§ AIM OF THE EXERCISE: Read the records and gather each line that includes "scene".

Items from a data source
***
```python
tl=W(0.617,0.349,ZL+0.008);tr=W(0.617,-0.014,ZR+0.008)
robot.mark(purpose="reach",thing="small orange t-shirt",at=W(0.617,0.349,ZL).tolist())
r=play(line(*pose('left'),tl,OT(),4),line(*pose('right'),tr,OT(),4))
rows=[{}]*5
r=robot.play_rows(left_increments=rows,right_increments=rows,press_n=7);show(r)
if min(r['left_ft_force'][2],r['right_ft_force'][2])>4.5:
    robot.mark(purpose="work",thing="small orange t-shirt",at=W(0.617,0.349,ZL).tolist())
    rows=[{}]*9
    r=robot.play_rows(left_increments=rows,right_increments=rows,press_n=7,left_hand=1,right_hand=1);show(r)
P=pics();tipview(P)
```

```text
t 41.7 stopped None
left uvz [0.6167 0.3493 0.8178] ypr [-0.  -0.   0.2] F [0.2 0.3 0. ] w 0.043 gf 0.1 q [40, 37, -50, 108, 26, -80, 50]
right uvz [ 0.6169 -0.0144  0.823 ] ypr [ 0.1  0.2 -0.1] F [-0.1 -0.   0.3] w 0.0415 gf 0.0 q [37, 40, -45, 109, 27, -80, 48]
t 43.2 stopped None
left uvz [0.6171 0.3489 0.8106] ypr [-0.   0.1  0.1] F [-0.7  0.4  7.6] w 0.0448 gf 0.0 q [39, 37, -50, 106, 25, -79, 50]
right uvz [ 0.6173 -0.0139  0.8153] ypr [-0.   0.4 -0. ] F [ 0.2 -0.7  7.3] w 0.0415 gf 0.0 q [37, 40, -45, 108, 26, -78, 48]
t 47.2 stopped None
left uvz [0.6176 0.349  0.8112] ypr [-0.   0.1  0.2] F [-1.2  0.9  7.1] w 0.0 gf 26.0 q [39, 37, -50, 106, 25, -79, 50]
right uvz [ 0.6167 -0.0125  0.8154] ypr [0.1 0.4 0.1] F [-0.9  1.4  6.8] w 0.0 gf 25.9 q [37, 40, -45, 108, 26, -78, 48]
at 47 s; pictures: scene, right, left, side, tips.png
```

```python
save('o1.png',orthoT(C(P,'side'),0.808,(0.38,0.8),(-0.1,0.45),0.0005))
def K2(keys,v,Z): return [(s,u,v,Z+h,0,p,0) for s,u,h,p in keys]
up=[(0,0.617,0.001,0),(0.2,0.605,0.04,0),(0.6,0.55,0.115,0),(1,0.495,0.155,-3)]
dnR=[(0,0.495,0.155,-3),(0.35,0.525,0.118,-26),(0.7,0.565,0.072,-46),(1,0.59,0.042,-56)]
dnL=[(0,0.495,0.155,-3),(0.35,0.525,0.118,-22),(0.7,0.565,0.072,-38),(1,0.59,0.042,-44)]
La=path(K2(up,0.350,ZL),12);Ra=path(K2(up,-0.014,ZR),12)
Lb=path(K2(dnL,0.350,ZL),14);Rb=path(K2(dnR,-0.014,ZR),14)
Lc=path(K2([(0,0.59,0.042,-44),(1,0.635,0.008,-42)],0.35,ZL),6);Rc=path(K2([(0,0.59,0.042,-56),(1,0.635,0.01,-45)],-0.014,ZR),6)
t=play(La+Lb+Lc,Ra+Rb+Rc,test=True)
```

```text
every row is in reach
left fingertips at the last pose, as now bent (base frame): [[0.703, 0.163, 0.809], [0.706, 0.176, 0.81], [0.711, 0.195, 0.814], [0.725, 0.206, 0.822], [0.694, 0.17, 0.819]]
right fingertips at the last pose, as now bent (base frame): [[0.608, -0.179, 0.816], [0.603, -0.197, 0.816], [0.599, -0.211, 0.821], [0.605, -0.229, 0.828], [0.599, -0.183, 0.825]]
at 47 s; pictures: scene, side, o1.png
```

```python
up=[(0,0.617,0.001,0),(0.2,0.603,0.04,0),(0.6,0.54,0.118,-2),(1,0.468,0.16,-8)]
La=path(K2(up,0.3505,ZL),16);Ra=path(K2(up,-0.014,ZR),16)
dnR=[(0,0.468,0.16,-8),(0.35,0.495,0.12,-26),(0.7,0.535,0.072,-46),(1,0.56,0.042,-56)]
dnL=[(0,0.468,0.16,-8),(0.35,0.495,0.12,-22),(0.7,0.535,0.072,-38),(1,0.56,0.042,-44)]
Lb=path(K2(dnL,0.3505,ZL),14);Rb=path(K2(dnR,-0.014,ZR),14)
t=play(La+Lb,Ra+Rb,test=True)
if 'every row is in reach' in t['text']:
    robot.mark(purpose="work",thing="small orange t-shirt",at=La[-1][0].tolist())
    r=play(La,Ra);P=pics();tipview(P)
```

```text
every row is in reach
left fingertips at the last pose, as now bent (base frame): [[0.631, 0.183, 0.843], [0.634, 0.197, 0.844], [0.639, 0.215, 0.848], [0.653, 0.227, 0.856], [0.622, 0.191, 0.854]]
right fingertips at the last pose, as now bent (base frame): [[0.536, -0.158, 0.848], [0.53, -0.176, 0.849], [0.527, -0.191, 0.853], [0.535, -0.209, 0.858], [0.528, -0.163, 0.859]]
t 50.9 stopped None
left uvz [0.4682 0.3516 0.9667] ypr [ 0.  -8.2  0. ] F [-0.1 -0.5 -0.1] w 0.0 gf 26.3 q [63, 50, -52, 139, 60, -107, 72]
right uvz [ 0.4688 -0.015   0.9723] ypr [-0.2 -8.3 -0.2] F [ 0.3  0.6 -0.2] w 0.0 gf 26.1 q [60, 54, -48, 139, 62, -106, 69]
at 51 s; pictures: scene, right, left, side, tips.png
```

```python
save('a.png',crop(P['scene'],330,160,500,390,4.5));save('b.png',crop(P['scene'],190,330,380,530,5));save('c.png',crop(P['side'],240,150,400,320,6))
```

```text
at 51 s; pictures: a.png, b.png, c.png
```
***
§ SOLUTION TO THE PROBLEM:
at 47 s; pictures: scene, right, left, side, tips.png
at 47 s; pictures: scene, side, o1.png
at 51 s; pictures: scene, right, left, side, tips.png
save('a.png',crop(P['scene'],330,160,500,390,4.5));save('b.png',crop(P['scene'],190,330,380,530,5));save('c.png',crop(P['side'],240,150,400,320,6))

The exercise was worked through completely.